Roxane — Je l’ai même pas…

Moi — Laisse-moi finir ! Si on oublie que tu as été odieuse envers la femme que j’aime – et que tu l’as agressée, même si tu penses le contraire – tu m’as fait passer une Saint-Valentin mémorable.

Roxane — Euh ?

Moi — J’ai toujours détesté cette fête à la con, mais je n’ai jamais eu le guts de la saboter magistralement comme tu l’as fait. Je déteste aussi les restos trendy fréquentés par les querisse de hipsters à marde et parce que tu t’es imposées avec tes gros sabots de fille pas d’allure, je me suis ramassée dans un resto familial pas romantique du tout, mais à prix abordable. Aussi, je suis bien obligée d’admettre que je suis d’accord avec toi sur un point : on serait tous en train de mastiquer notre chow mein en paix en ce moment si tu avais été un mec frenchant sa trophy wife plutôt qu’une butch en camisole de coton blanc qui démontre publiquement son amour à une lesbienne obèse. Au pire, vous auriez récolté de gros yeux, pas une expulsion agrémentée d’une menace d’appeler les flics. Et puis, ta tirade enragée sur l’homophobie… c’était quelque chose à entendre. Je pense même qu’Elle a beaucoup plus été traumatisée par la réaction du gérant que par ce que tu lui as fait.

(Silence.)

Moi — Tu sais, j’ai parlé aux autres. Ce n’est qu’à moi que tu tiens un discours haineux digne de l’alt-right ; c’est comme si tu avais instantanément trouvé chez moi le bouton sur lequel appuyer pour me faire réagir et que tu t’amuses depuis à me faire chier en te querissant des conséquences… comme si c’était ta mission divine d’être le sable dans le KY pour tout le monde. Et je voudrais honnêtement savoir pourquoi.

(Long silence.)

Roxane — Kessé que tu veux de moé, au juste ?

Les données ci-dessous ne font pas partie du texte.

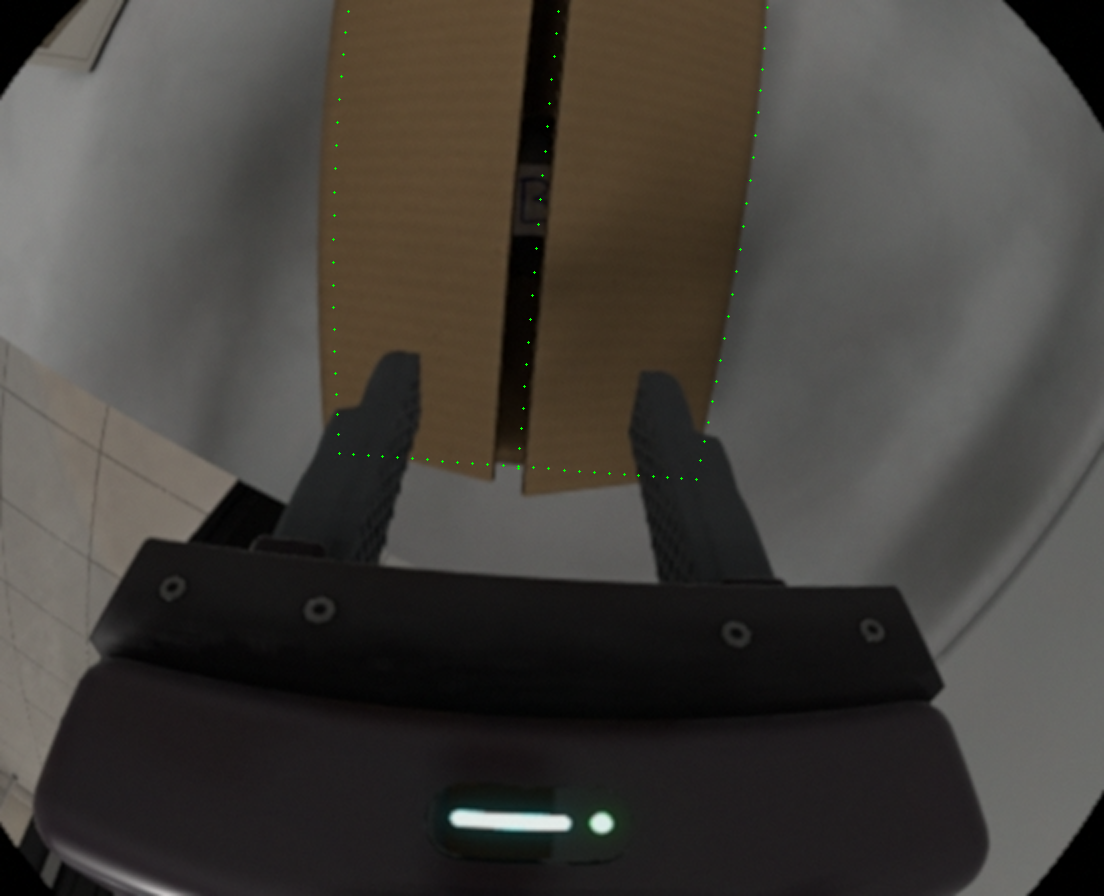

Moi — Pour commencer, un lift.

Roxane — T’es vraiment juste une asti de conne de fatigante, toé. (Elle soupire.) Envouaille dans le truck, je te ramène chez vous.

Moi — On va faire un saut au Quatre Jeudis, avant. Je te paye un verre de « vin de Français » et tu me racontes honnêtement comment tu en es venue à agir comme ça.

Roxane — J’aimerais mieux une bière à La Drave.

Moi — Va pour la brasserie et la bière, mais une seule, parce qu’ensuite, tu vas me ramener au demi-sous-sol et on se dira définitivement adieu – peut-être même en bon termes, qui sait.

Roxane — (Soupire.) Monte. J’ai pas juste ça à faire, moé.